Perhaps you’ve discovered his one and only endearing quality…
…or, maybe, he is just a buttlicker when he feels he could personally profit from a 'friendship?..
Or maybe I dislike him so much I’m just too cynical…Who knows
With all due respect, Vouthon, and you know I like you as a person, I think your last sentence hits it on the head. I do think, for one thing, that European ways of speaking might be different from American ways.
(This is really hard to explain, and I’m not sure I can. But I’ll try.)
Among some, but not all Americans, there is a sort of cultural affinity for making bluff, confrontational statements that have more implied content than stated content. I think that’s more common in certain geographical areas and among certain classes of people than in others.
So, for example, if you express a “politically correct” statement to an American Southerner, he might just comment that’s just what one would expect from a “Commie” or even a “Commie pinko b----rd”. Now, that doesn’t mean he really thinks the speaker is a communist, or that he thinks communists are all over the place. It isn’t even necessarily intended as an insult. It’s just an expression of distaste for a type of discourse and political worldview.
Working class people almost everywhere in the U.S. are given to the same kind of bluff expression. (there are a lot more expressions, but some of them I can’t say on here)
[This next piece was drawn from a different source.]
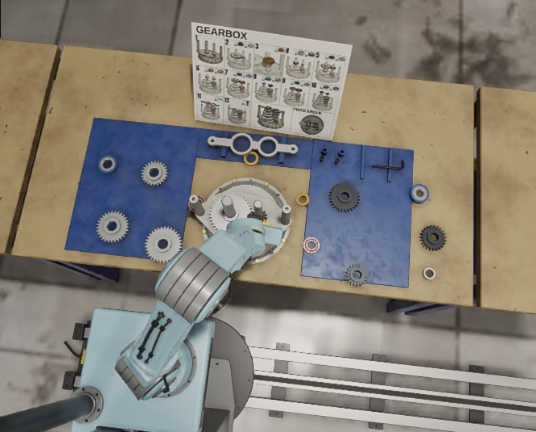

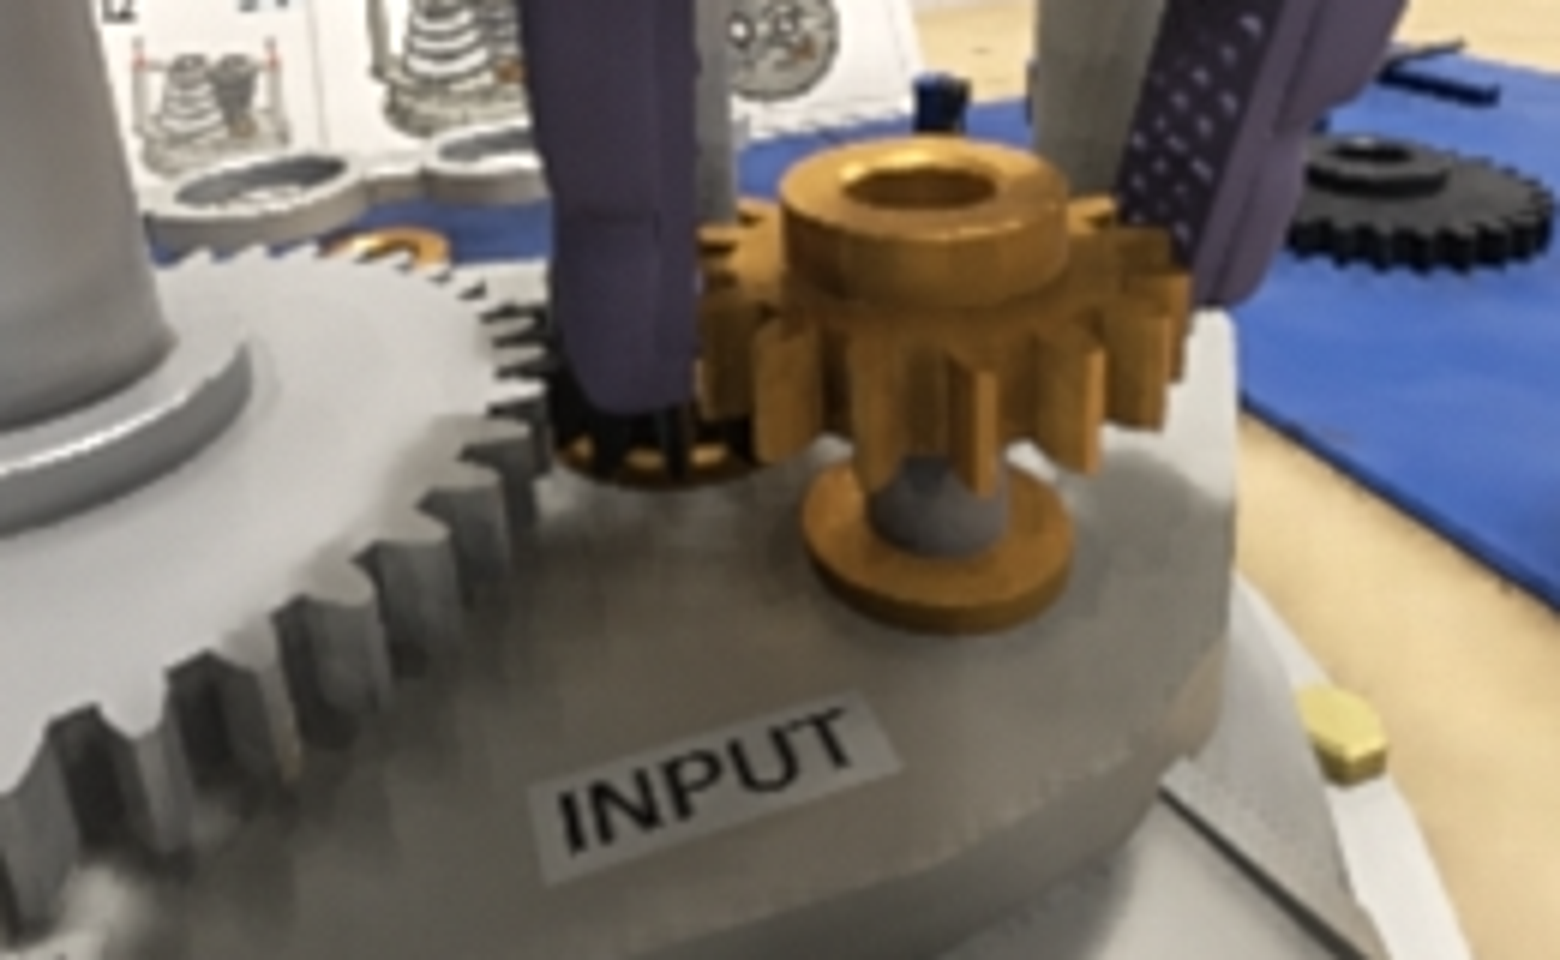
Where I live, it’s extremely common, and among all classes of people who, for whatever reason, have not adapted their modes of expression to that extremely mannerly understatement to which society now seems so intent on requiring of everyone. Tell an Ozark hillbilly, for example, that you think homosexual marriage is just one more human right, he’s just as likely to say you’re “hell-bound” as not. That doesn’t mean he literally think you will inevitably go to hell. It’s his way of saying vehemently that it’s an immoral belief, and if you want to talk about it any more, you already know where he stands, and that he won’t budge.
Trump is full of those kinds of things; “lyin’ Ted”, “crooked Hillary”, “little Marco”. And to those who, either culturally or politically feel constrained in their expression to expressing themselves only in “acceptable” ways, it seems much worse than it really is.
A lot of people are put off by Trump. For the most part, I truly do think it’s his way of expressing himself. Add to that the fact that he hasn’t spent a lifetime training in the urbane forms of political lying that is so common anymore that a person like me finds it not only almost nauseating, but a kind of imposition on my personal freedom.
It extends outside the political arena more and more all the time. There are more and more things we “can’t say” . There are more and more constraints masking as “good manners”. There are more and more things we “have to accept” that we really don’t accept, but are almost compelled to affirm that we at least give them deference. And one has a niggling suspicion that if we become well enough trained in our language, we are simultaneously training our minds, even our souls along paths set for us by those who would like to control us to our very depths.
I am often put to mind of some of Solzhenitsyn’s observations, probably because I have read and re-read so many of his writings. One of the things he said that sticks in my mind is his elucidation of how one’s speech became more and more limited in the Soviet society, out of fear. As time went on, there were more and more things one couldn’t say; more and more things one had to say. He compared it to having our mouths sewn shut, stitch by patient stitch.
At some point, one simply feels like shouting something deemed outrageous just to jar people out of their torpor. I think Trump (instinctively?) understands that, and I think that’s a big part (though not all) of his appeal. He says a lot of things people would like to say, but don’t dare to say. No, the thoughts are not completely elucidated and are often overstated. But they have meaning. And the meanings are almost never what the politically correct societal “schoolmarms of speech” take them to be, or represent them to be.